2017 American federal lawsuit on migrant detention

State of New York, et al. v. Trump et al. (No. 1:17-cv-05228-NGG-JO) was a lawsuit against the rescission implemented by the Trump administration of the Deferred Action for Childhood Arrivals (DACA) program. At issue are Fifth Amendment protections of due process, information use, and equal protection.

Plaintiffs claimed damages in the form of "discriminatory treatment based on their national origin, without lawful justification."

==Facts and prior history==
The Deferred Action for Childhood Arrivals, or DACA, is a program that protected certain undocumented immigrants who came to the United States as children from arrest or detention based solely on their immigration status while the program was in effect. Obama administration Secretary of Homeland Security Janet Napolitano issued a memorandum establishing DACA on June 15, 2012. Participation was granted for two years with renewal possible. DACA grantees also got work authorizations and were eligible to receive Social Security, retirement, disability benefits, and, in certain states, benefits such as driver's licenses or unemployment insurance.
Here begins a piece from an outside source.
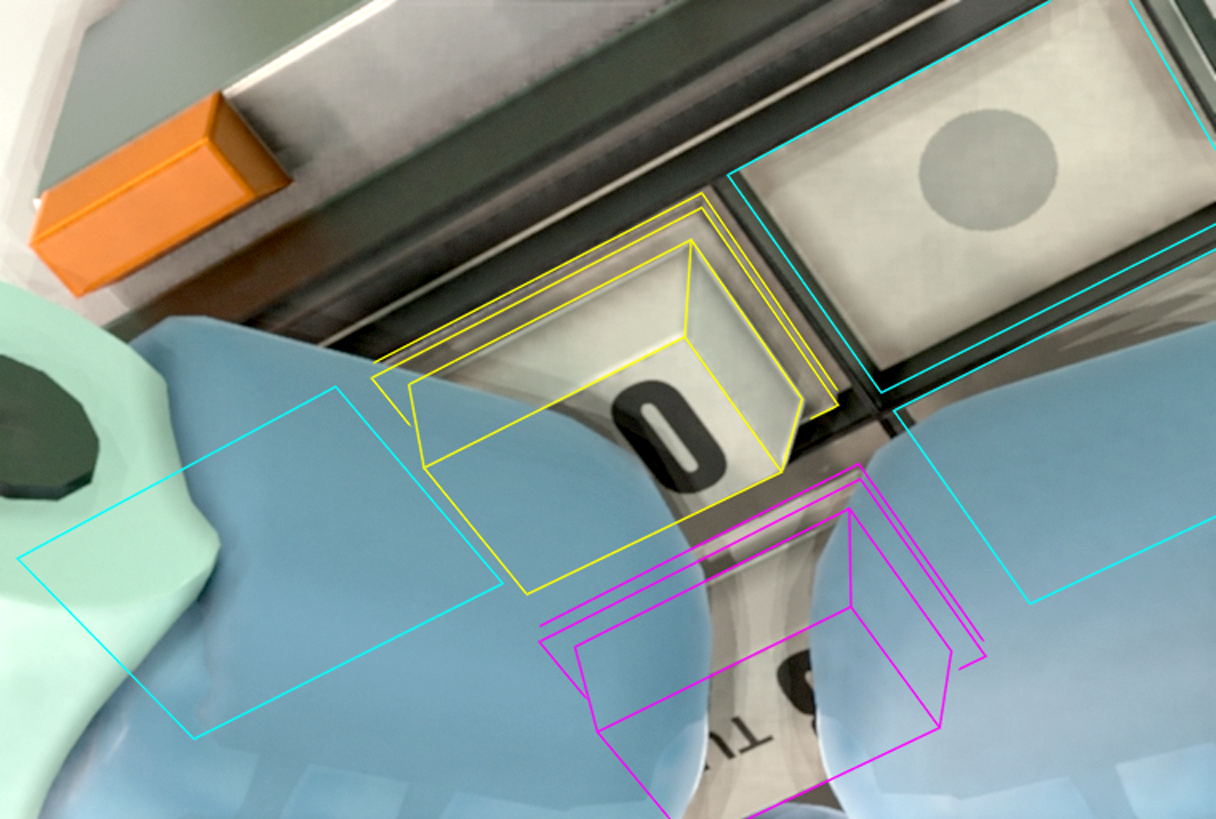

DACA became a campaign issue in the 2016 United States Presidential election. Republican nominee Donald Trump called for eliminating DACA, while Democratic nominee Hillary Clinton called for protection and expansion of the program. After Trump was elected President, the Acting Secretary of Homeland Security Elaine Duke rescinded the Napolitano memo on September 5, 2017, effectively rescinding DACA. The Trump administration then sent the program to Congress for rework within six months.

Following this action, the state of New York filed this lawsuit to maintain the protections extended to DACA grantees and to allow renewal and continued enrollment by eligible applicants.

== Case history ==

The case was reassigned to Judge Nicholas G. Garaufis, because it was related to Batalla Vidal et al. v. Baran et al., No. 1:16-cv-4756.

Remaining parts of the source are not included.